JAKARTAMU.COM | Kepala Sub Bagian Pembinaan Kelembagaan Mental Spriritual Biro Dikmental Pemprov DKI Jakarta H Mukhlis memperkenalkan istilah jariyah kebijakan. Istilah itu merujuk kebijakan publik yang manfaatnya terus dirasakan masyarakat meski pembuat kebijakan tidak lagi menjabat.

Mukhlis mengaitkan konsep ini dengan hadis Nabi Muhammad SAW tentang amal yang pahalanya tidak terputus. Kebijakan publik, menurutnya adalah amal yang berdampak luas. “Saya menggunakan istilah jariah kebijakan, ini lebih dahsyat dari sedekah jariah,” katanya saat membuka Workshop Taman Bacaan Masyarakat yang diselenggarakan Lembaga Budaya Seni dan Olahraga PW Aisyiyah DKI Jakarta di Perpustakaan HB Yasin, Taman Ismail Marzuki, Jakarta Pusat, Sabtu (22/11/2025). 

Dia mengatakan, selama suatu kebijakan dijalankan dan memberi manfaat bagi banyak orang, nilai kebaikannya terus mengalir kepada pihak yang merumuskannya.

Contohnya berbagai program Pemprov DKI yang hingga kini menjadi penopang hidup warga Jakarta: KJP, KJMU, Bantuan Operasional Tempat Ibadah (BOTI), serta kebijakan layanan Transjakarta gratis yang diatur dalam Pergub Nomor 33 Tahun 2025. Aturan tersebut memperluas akses transportasi yang aman dan terjangkau sekaligus mendorong warga beralih ke angkutan umum.

Milad 117 H Muhammadiyah

Pergub itu menetapkan 15 kelompok penerima manfaat, mulai dari peserta didik pemegang KJP Plus dan KJMU, penerima bantuan sosial anak, penghuni rusunawa, kader PKK, PJLP, pegawai non-ASN, ASN dan pensiunan, penyandang disabilitas, lansia, veteran, pemegang Kartu Pekerja Jakarta, pendidik dan tenaga kependidikan PAUD, penjaga rumah ibadah, warga Kepulauan Seribu, hingga juru pemantau jentik serta pengurus karang taruna, dasawisma, posyandu, dan anggota TNI-Polri.

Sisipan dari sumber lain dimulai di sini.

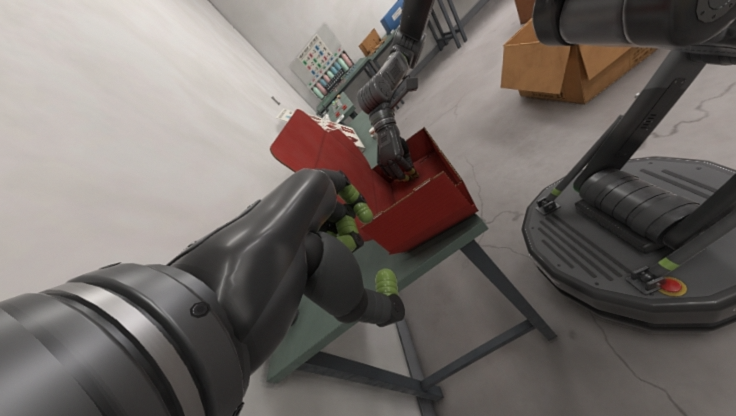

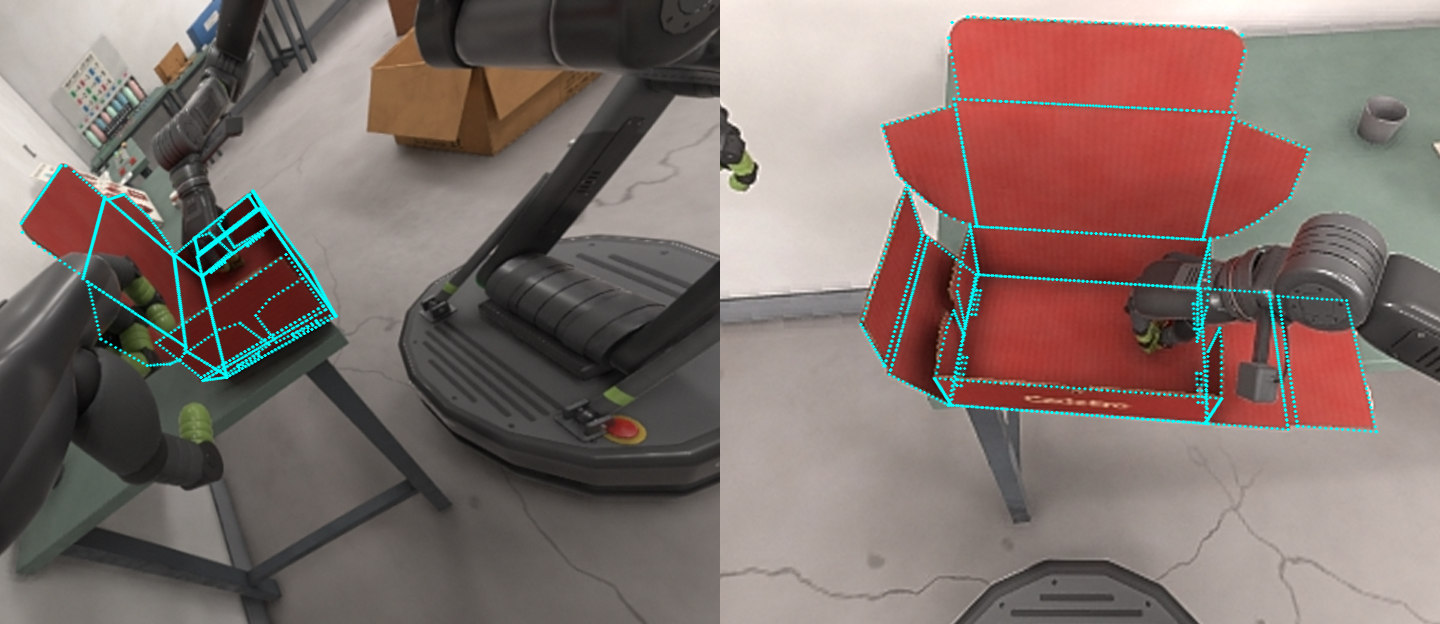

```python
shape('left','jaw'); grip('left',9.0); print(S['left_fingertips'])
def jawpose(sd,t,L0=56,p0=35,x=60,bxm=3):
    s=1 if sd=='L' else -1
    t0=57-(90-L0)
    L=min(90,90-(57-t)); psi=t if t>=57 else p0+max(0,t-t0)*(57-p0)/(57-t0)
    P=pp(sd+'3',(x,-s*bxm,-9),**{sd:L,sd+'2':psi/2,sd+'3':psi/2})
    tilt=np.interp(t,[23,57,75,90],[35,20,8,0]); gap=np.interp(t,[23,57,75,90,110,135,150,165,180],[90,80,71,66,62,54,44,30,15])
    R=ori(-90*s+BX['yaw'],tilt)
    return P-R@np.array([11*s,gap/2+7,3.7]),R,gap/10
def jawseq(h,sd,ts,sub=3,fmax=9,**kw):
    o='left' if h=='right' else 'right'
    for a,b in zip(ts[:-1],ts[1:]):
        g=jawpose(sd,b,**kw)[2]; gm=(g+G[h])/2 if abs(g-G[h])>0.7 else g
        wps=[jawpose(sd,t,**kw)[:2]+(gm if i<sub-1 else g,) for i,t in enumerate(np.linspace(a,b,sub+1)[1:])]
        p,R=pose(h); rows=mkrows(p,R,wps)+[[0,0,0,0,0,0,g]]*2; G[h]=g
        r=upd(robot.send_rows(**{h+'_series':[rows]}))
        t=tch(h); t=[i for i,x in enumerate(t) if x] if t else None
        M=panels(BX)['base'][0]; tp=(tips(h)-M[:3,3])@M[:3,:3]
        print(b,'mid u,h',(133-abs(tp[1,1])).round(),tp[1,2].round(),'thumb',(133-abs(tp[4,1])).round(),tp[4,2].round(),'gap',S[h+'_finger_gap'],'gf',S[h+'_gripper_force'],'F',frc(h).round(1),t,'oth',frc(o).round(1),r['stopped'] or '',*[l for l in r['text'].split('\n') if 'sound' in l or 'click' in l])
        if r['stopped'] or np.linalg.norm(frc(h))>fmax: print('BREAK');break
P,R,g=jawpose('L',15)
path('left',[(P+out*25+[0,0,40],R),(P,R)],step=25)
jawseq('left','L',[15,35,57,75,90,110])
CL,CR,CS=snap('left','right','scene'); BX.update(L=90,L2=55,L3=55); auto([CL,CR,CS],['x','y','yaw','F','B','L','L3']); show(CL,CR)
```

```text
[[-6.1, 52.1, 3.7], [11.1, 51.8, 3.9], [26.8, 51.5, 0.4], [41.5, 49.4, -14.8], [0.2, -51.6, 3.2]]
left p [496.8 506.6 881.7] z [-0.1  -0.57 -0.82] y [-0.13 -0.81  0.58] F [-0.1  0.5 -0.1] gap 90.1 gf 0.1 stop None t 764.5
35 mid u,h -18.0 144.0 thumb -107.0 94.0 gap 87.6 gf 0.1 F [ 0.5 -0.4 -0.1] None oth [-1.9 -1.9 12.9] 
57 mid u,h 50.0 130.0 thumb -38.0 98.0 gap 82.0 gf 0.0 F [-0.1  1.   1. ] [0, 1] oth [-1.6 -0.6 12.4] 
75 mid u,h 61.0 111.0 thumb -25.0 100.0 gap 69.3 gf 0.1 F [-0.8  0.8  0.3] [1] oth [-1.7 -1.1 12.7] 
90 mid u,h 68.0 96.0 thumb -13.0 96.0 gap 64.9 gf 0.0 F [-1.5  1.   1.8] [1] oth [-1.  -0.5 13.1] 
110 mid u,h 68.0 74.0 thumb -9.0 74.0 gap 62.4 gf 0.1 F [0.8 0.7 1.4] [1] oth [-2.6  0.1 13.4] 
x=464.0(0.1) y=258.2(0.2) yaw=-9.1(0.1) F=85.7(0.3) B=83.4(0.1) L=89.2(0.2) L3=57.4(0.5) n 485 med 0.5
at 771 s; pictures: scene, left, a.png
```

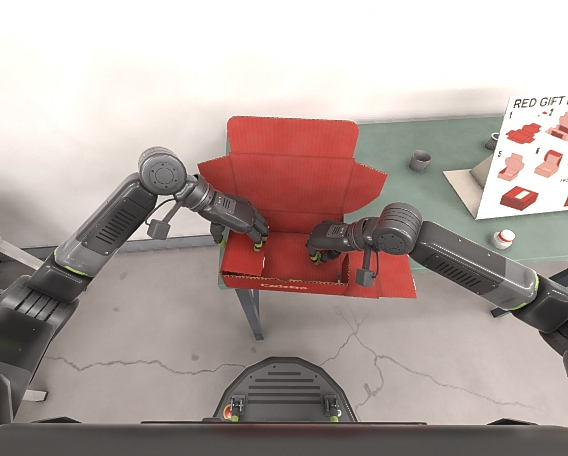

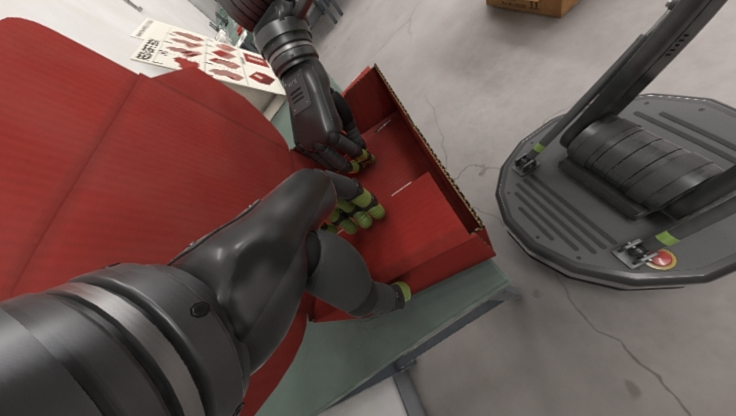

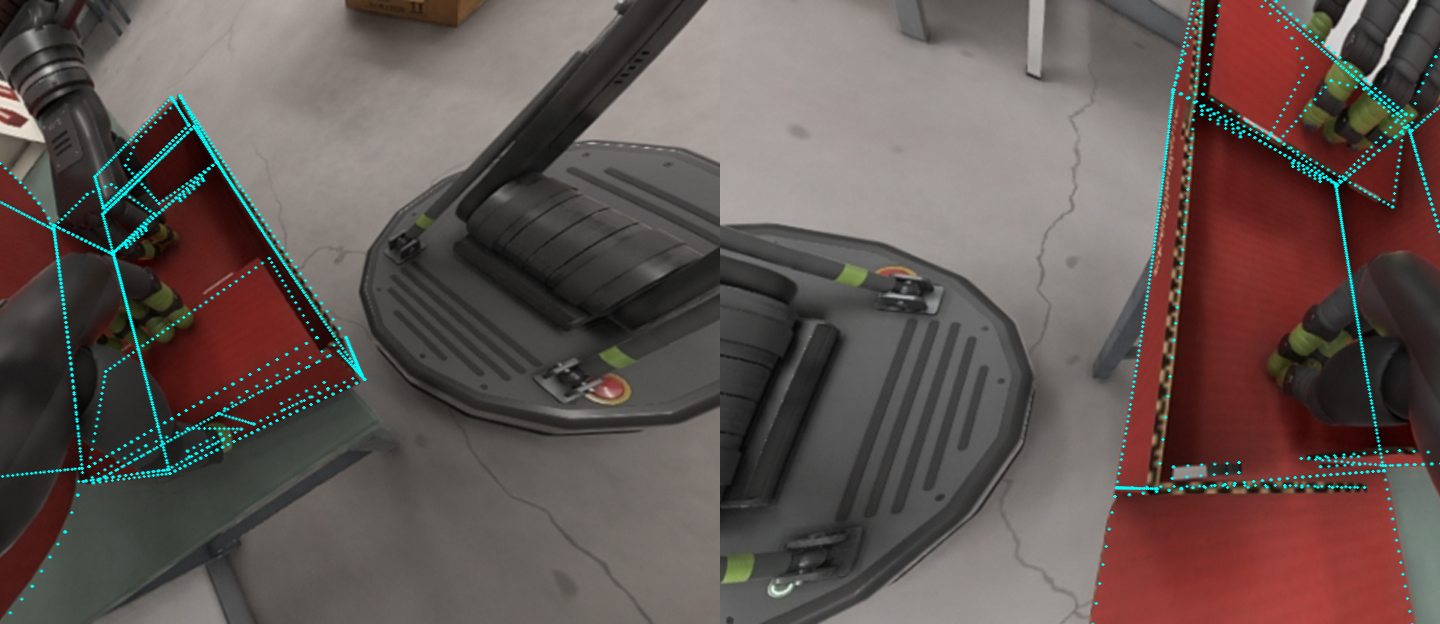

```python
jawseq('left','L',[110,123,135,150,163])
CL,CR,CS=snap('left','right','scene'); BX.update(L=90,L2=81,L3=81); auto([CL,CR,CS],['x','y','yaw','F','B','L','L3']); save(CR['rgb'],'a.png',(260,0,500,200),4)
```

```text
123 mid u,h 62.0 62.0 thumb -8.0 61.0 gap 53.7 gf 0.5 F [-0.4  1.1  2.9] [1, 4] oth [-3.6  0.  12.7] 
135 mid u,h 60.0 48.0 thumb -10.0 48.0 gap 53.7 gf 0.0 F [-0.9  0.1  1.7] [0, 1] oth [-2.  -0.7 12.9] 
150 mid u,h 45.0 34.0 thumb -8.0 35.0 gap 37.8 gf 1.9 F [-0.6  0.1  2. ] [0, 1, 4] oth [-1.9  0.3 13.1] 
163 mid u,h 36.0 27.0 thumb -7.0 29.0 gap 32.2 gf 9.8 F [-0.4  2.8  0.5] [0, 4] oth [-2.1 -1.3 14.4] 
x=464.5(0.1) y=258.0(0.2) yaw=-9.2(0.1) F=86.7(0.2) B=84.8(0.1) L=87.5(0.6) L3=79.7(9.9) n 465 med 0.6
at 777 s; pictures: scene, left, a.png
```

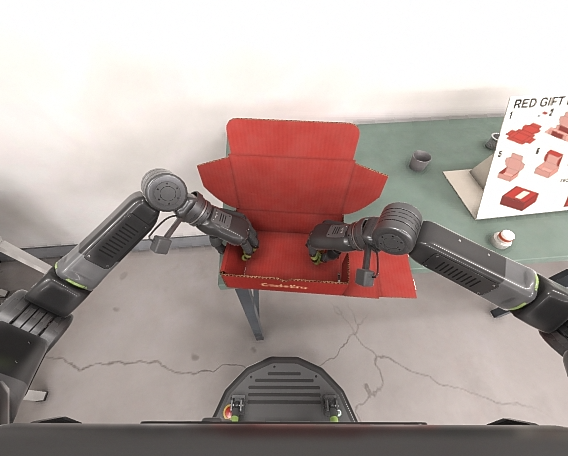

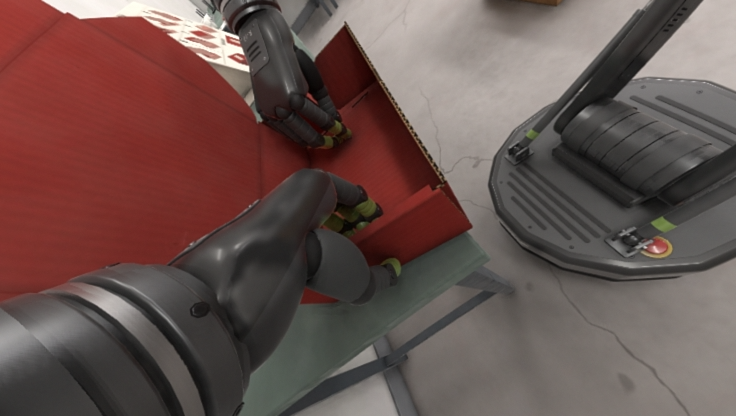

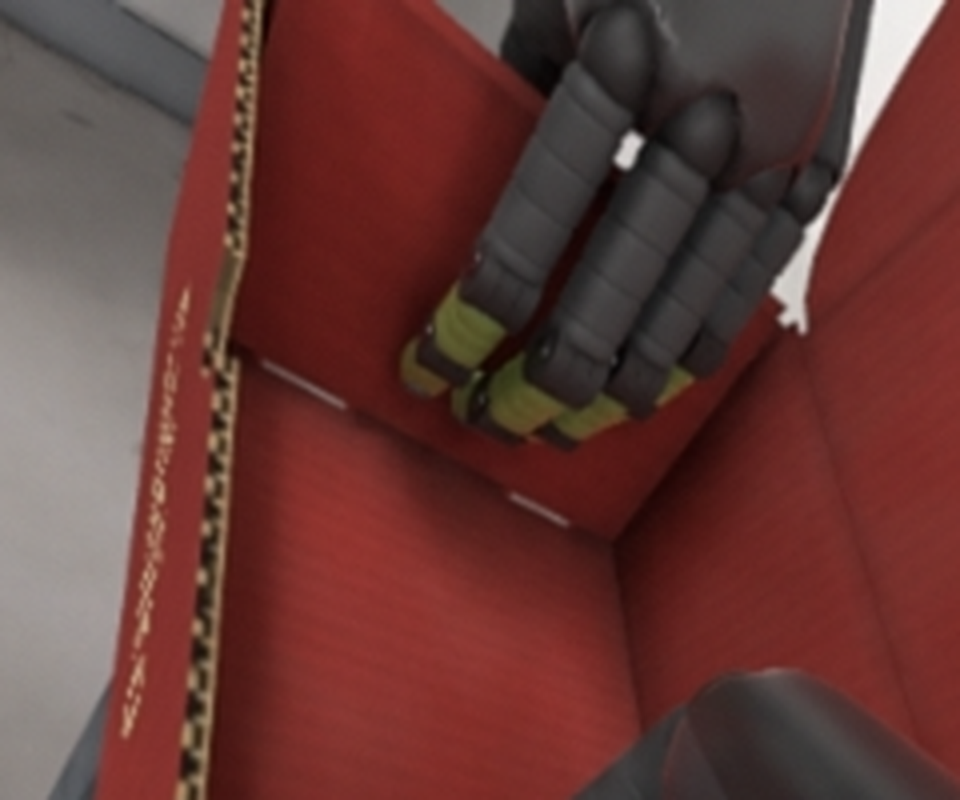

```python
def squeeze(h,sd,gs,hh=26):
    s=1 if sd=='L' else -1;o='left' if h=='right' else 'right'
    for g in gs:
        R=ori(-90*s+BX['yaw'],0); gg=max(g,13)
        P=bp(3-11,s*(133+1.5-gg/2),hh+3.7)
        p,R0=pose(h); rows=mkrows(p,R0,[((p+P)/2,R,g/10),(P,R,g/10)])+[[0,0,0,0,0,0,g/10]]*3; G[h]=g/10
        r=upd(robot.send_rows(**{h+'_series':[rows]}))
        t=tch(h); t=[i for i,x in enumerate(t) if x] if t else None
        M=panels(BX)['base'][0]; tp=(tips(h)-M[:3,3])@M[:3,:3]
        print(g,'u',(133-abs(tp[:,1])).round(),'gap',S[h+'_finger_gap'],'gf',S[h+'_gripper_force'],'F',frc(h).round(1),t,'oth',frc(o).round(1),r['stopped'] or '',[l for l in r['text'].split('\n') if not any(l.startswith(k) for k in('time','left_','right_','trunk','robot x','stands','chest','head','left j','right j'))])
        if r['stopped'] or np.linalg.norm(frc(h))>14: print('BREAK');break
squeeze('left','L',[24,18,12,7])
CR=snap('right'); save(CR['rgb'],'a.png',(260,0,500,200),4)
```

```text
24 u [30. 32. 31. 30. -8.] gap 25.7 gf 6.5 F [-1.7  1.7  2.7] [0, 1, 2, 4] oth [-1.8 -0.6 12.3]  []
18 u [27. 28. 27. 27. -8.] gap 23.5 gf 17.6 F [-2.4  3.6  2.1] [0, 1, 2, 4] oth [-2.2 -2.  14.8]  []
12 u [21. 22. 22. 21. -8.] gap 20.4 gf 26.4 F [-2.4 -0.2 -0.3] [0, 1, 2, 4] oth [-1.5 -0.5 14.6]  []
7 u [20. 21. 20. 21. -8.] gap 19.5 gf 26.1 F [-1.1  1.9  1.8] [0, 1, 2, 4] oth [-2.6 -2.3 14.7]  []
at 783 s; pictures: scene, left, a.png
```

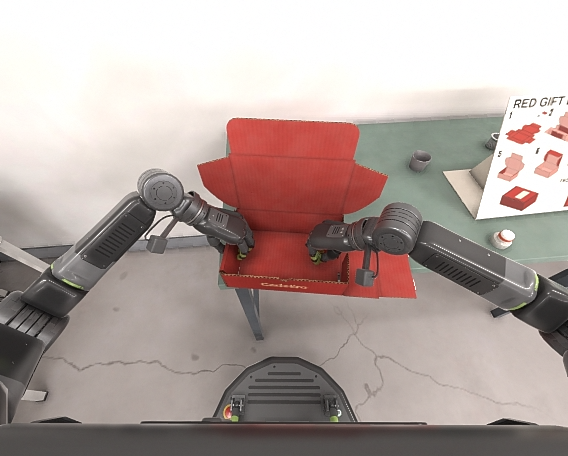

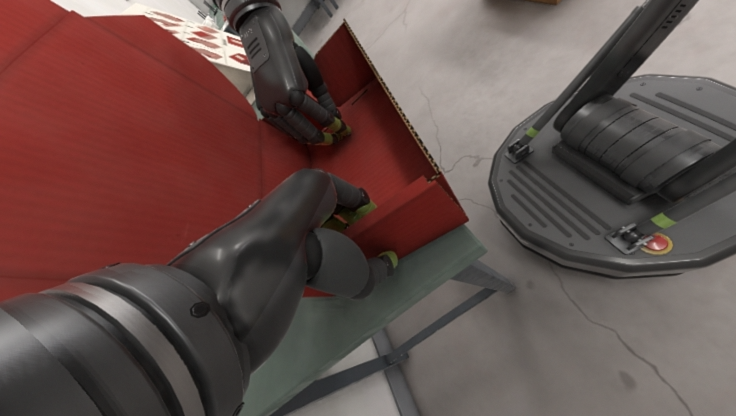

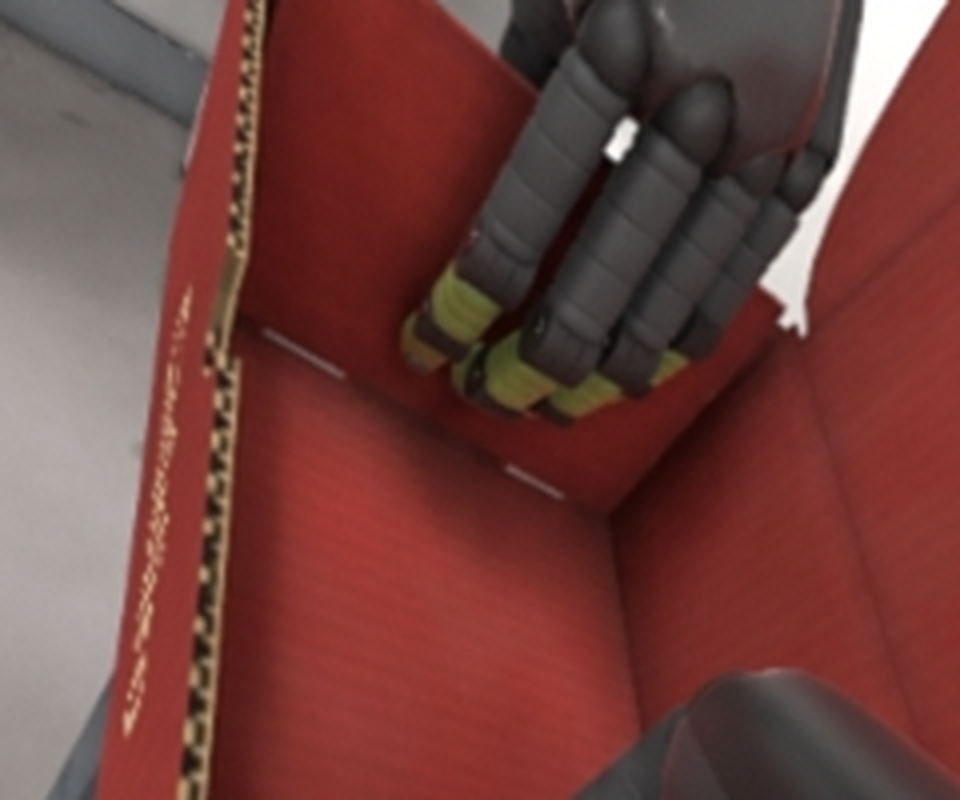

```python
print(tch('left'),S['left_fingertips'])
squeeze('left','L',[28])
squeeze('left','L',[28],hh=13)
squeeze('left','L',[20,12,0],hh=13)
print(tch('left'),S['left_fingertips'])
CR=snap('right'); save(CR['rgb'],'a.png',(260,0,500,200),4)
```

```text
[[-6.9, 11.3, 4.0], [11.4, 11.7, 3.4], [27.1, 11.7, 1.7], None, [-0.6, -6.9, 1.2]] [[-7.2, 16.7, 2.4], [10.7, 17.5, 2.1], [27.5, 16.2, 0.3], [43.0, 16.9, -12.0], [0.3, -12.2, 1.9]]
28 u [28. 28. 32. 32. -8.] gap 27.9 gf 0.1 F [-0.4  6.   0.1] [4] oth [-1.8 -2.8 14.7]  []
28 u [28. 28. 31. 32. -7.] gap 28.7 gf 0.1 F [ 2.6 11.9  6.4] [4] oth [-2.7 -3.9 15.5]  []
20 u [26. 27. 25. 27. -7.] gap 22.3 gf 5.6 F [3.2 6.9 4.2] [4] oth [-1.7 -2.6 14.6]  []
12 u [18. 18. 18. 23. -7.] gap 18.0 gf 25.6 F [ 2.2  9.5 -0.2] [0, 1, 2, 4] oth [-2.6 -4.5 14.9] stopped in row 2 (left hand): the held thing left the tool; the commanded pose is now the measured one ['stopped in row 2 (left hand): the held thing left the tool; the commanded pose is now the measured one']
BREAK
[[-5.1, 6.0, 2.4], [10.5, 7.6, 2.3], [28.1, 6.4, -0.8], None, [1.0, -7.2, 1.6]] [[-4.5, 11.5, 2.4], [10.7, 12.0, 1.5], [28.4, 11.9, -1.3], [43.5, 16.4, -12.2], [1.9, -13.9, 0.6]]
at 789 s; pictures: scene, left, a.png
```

Mukhlis pun menyampaikan apresiasi kepada PW Aisyiyah DKI Jakarta yang dinilainya konsisten menghadirkan kegiatan inovatif melalui dukungan dana hibah Pemprov DKI. Menurutnya, setiap program yang dijalankan Aisyiyah selalu menghadirkan pendekatan baru dan tidak mengulang pola kegiatan yang sama.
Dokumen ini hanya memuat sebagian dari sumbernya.